Luxury brands + social media

The rapid rise of the internet seemed to take large segments of the fashion industry by surprise. Witness this quote from Liz Jones of the Daily Mail in 2011.

“A decade ago, I went to a fashion conference in Paris. Glenda Bailey, then editor of U.S. Marie Claire and now editor of Harper’s Bazaar, gave a lecture. She had lots of whizzy slide shows to demonstrate that, one day, women would buy their clothes online, even click on an internet page of a magazine and voila!

We heckled, we laughed. Bah! It will never, ever happen. But it did, of course, and buying clothes and accessories online is the fastest growing sector in the marketplace.”

Now, many luxury brands are facing the same issue when it comes to social media. It’s a tricky area for companies whose appeal is all about exclusivity and privilege.

This post looks at luxury brands who are doing it right, and one brand that is rather disastrously getting it wrong.

Louis Vuitton – engaging fans, not just customers

louis vuitton mini handbags


Luxury brands need to distinguish between those who regularly buy their products, and those who aspire to buy their products. Look at Louis Vuitton for instance.

Not many people can afford to shop there regularly, but many see the brand as a byword for quality and luxury, and will save up to buy one special piece. Which group are more powerful brand advocates? It’s the latter one – the fans who spread the word.

Social media campaigns need to be attractive to this group. The messages need to be imbued with the brand values, but also have a viral aspect to make them shareable.

Louis Vuitton did this with the opening of their London flagship store. The event was super exclusive, but it was live-streamed on Facebook with guest interviews done by Alexa Chung. Anyone could watch.

They’re also good at creating shareable bits of mini-content, designed to showcase different product categories. They’ve made an animated video about their history of making games, and one to promote their Mini Icons handbag collection.

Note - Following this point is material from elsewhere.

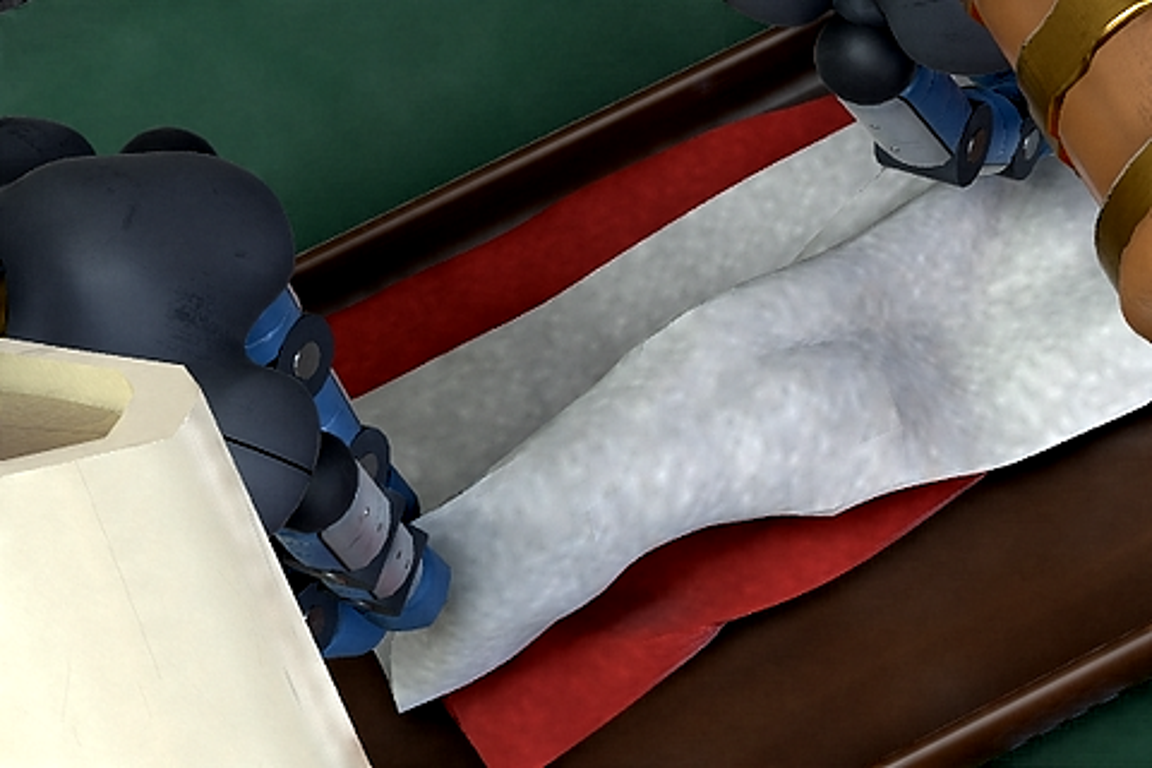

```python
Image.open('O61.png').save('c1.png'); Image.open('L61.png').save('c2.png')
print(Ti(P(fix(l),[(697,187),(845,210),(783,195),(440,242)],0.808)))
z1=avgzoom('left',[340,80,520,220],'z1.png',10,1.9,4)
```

Cartier – Create something beautiful and make it easy to share

Luxury brands making hugely expensive adverts is nothing new in itself. But what Cartier did with their “L’Odyssée de Cartier” film was canny.

It’s a work of art that took more than 2 years to make, and that grabs your attention with sheer ostentatiousness. It’s not about creating community or trying to relate to customers, it’s a bold brand statement that encapsulates who they are.


What’s clever about this is that Cartier have understood that if you want people to share something, it has to be pretty special. It’s not about Facebook likes or retweets, it’s about powerful content that people share because they’re blown away by it and want to watch it over and over.

But they didn’t just make an amazing film, screen it once, and leave it there. As well as buying television and cinema space around the world, they extended their reach to social.

They put the ad on their Youtube channel and bought a front-page takeover ad to promote it. They set up a Facebook sponsored stories to go with a dedicated fanpage. The campaign also has its own website. By doing this, Cartier made it easy for people to discover and share (of course, having an enormous budget helps).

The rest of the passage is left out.